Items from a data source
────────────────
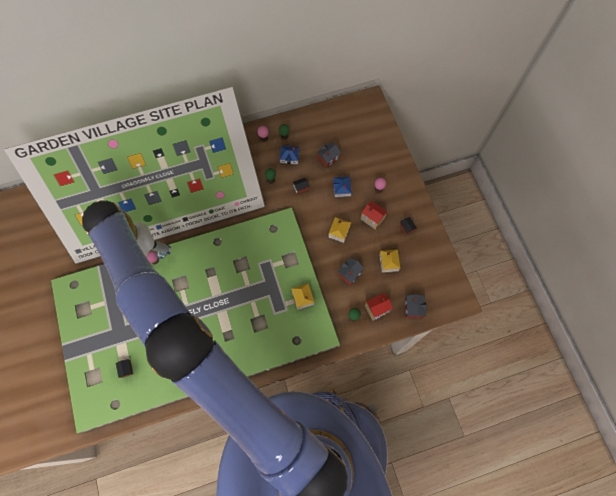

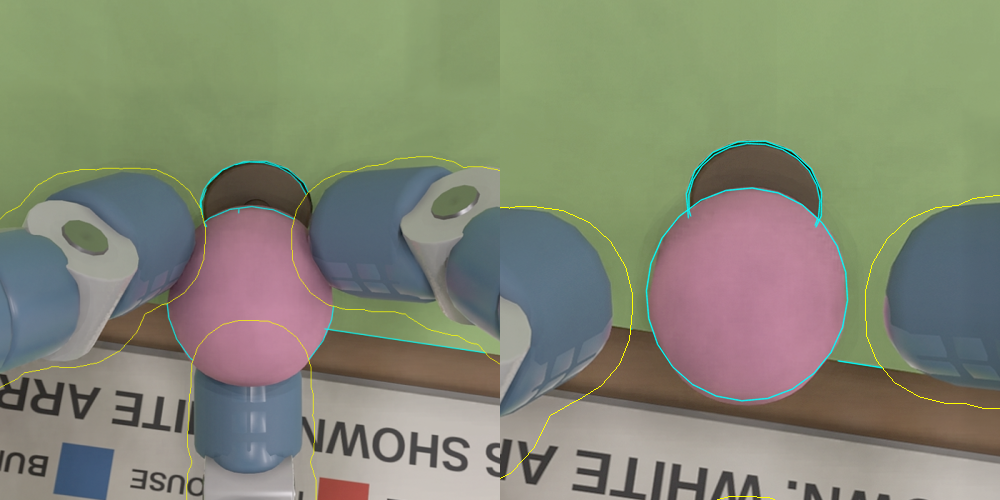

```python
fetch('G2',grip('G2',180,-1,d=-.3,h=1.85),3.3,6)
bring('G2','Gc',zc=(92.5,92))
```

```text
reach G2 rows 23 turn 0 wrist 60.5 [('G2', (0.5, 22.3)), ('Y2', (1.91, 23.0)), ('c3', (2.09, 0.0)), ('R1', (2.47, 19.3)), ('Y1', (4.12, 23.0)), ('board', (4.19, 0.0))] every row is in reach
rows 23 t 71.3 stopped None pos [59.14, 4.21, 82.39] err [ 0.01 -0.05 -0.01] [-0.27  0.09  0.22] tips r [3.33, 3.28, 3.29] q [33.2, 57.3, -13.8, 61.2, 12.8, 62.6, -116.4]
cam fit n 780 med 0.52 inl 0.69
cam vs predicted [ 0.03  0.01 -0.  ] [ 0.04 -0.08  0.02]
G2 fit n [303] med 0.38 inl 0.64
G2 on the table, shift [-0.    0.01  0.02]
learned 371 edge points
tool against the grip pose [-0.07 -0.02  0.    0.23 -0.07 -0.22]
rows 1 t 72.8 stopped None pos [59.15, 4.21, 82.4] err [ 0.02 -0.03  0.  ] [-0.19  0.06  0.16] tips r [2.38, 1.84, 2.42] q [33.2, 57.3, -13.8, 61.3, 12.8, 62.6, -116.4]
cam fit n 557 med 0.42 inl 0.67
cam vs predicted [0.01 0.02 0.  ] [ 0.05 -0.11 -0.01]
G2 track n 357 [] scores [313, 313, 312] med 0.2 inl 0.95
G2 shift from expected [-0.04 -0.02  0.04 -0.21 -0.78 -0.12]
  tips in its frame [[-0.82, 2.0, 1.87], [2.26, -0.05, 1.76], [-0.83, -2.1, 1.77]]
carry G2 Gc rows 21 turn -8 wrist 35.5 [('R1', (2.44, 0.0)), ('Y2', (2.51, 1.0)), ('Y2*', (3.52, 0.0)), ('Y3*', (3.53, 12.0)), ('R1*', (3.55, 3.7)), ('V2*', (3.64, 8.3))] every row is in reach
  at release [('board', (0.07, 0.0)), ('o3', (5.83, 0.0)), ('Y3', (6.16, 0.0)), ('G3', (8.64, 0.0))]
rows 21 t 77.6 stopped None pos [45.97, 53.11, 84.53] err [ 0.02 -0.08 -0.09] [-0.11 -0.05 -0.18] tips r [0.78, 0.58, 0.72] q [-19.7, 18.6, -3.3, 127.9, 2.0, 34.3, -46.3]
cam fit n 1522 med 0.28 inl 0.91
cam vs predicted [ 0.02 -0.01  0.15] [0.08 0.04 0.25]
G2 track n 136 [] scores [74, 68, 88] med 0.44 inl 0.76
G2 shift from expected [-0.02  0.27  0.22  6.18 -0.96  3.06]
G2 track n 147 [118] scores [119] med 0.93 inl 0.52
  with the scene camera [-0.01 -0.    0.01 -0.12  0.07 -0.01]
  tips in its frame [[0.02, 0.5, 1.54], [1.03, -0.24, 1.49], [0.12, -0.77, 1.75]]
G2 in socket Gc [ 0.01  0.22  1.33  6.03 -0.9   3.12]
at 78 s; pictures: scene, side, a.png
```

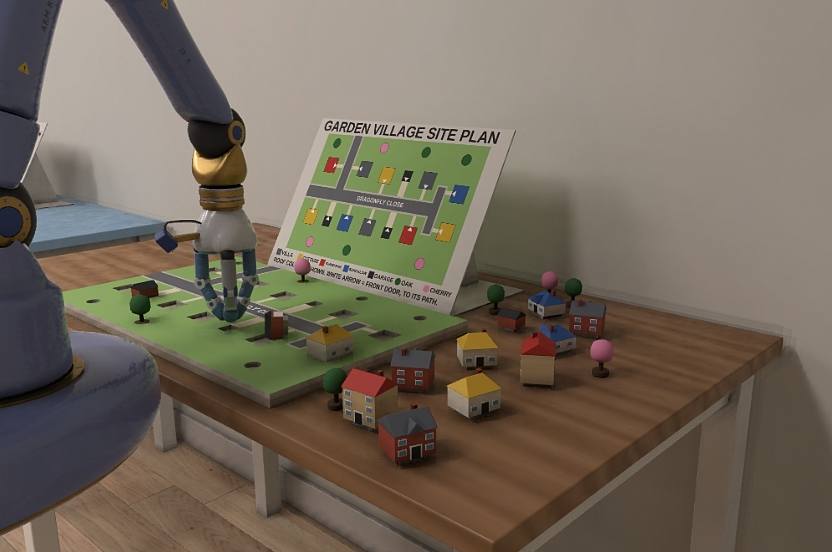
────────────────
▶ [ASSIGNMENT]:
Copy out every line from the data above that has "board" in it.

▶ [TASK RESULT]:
reach G2 rows 23 turn 0 wrist 60.5 [('G2', (0.5, 22.3)), ('Y2', (1.91, 23.0)), ('c3', (2.09, 0.0)), ('R1', (2.47, 19.3)), ('Y1', (4.12, 23.0)), ('board', (4.19, 0.0))] every row is in reach
  at release [('board', (0.07, 0.0)), ('o3', (5.83, 0.0)), ('Y3', (6.16, 0.0)), ('G3', (8.64, 0.0))]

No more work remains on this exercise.